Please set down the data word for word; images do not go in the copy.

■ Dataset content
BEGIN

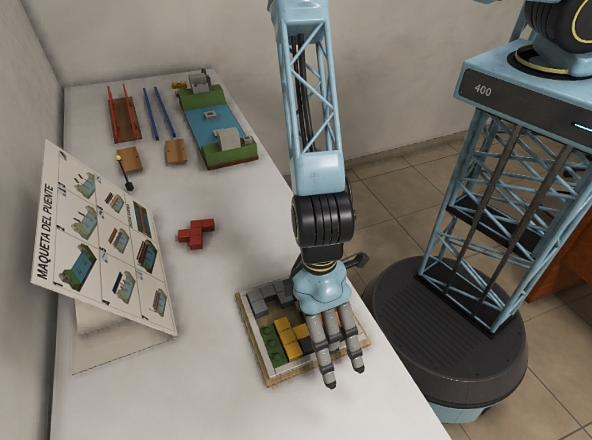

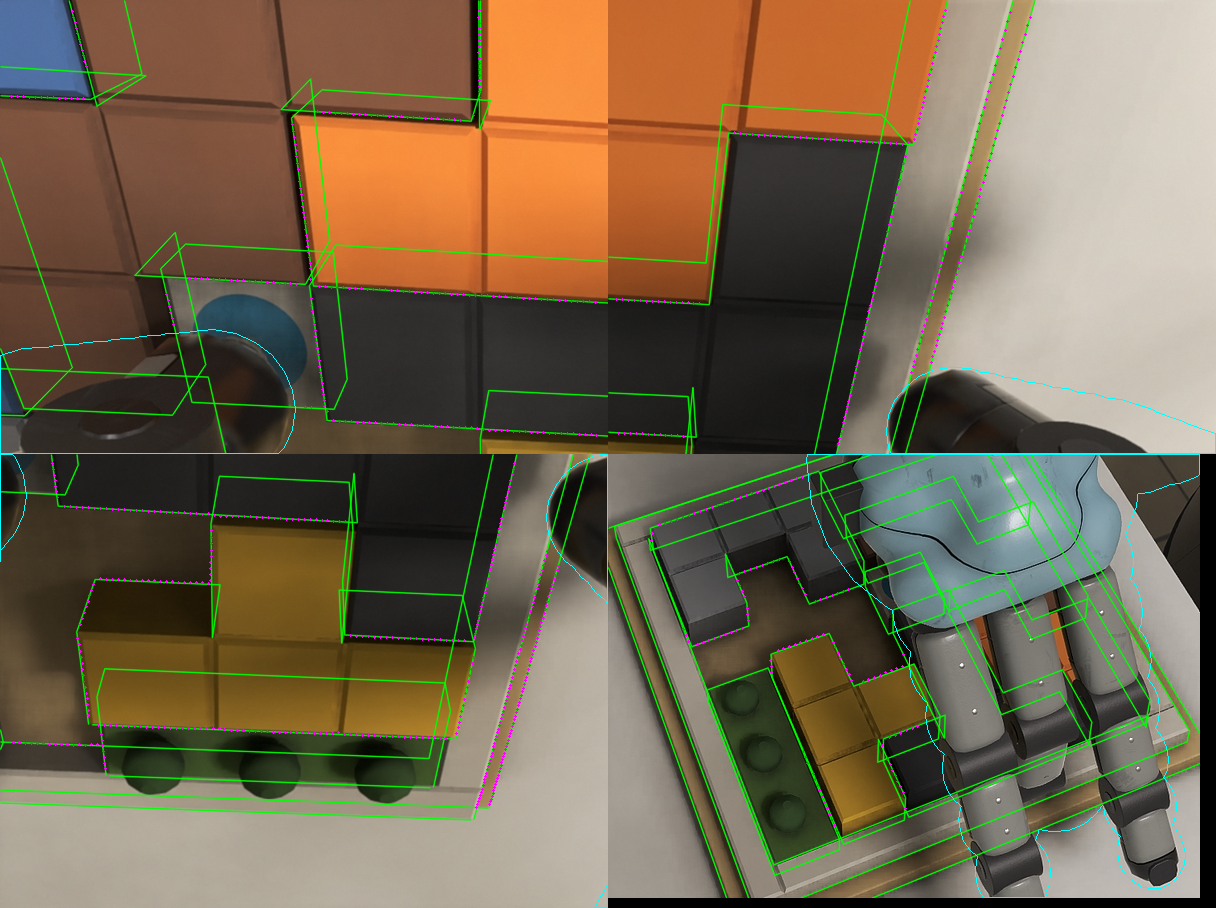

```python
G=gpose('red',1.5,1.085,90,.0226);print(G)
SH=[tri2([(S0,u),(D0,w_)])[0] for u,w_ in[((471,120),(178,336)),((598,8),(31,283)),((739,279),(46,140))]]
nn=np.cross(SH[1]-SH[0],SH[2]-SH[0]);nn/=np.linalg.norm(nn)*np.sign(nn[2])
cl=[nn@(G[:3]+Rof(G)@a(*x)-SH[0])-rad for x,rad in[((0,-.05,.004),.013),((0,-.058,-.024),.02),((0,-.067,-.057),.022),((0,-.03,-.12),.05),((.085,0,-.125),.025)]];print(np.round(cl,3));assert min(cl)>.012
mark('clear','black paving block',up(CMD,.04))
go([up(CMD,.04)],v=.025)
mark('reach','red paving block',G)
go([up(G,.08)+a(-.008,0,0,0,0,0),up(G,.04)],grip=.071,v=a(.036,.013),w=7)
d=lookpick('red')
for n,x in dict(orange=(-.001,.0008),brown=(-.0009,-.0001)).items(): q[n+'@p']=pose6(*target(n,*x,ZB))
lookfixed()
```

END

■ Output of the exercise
```python
G=gpose('red',1.5,1.085,90,.0226);print(G)
SH=[tri2([(S0,u),(D0,w_)])[0] for u,w_ in[((471,120),(178,336)),((598,8),(31,283)),((739,279),(46,140))]]
nn=np.cross(SH[1]-SH[0],SH[2]-SH[0]);nn/=np.linalg.norm(nn)*np.sign(nn[2])
cl=[nn@(G[:3]+Rof(G)@a(*x)-SH[0])-rad for x,rad in[((0,-.05,.004),.013),((0,-.058,-.024),.02),((0,-.067,-.057),.022),((0,-.03,-.12),.05),((.085,0,-.125),.025)]];print(np.round(cl,3));assert min(cl)>.012
mark('clear','black paving block',up(CMD,.04))
go([up(CMD,.04)],v=.025)
mark('reach','red paving block',G)
go([up(G,.08)+a(-.008,0,0,0,0,0),up(G,.04)],grip=.071,v=a(.036,.013),w=7)
d=lookpick('red')
for n,x in dict(orange=(-.001,.0008),brown=(-.0009,-.0001)).items(): q[n+'@p']=pose6(*target(n,*x,ZB))
lookfixed()
```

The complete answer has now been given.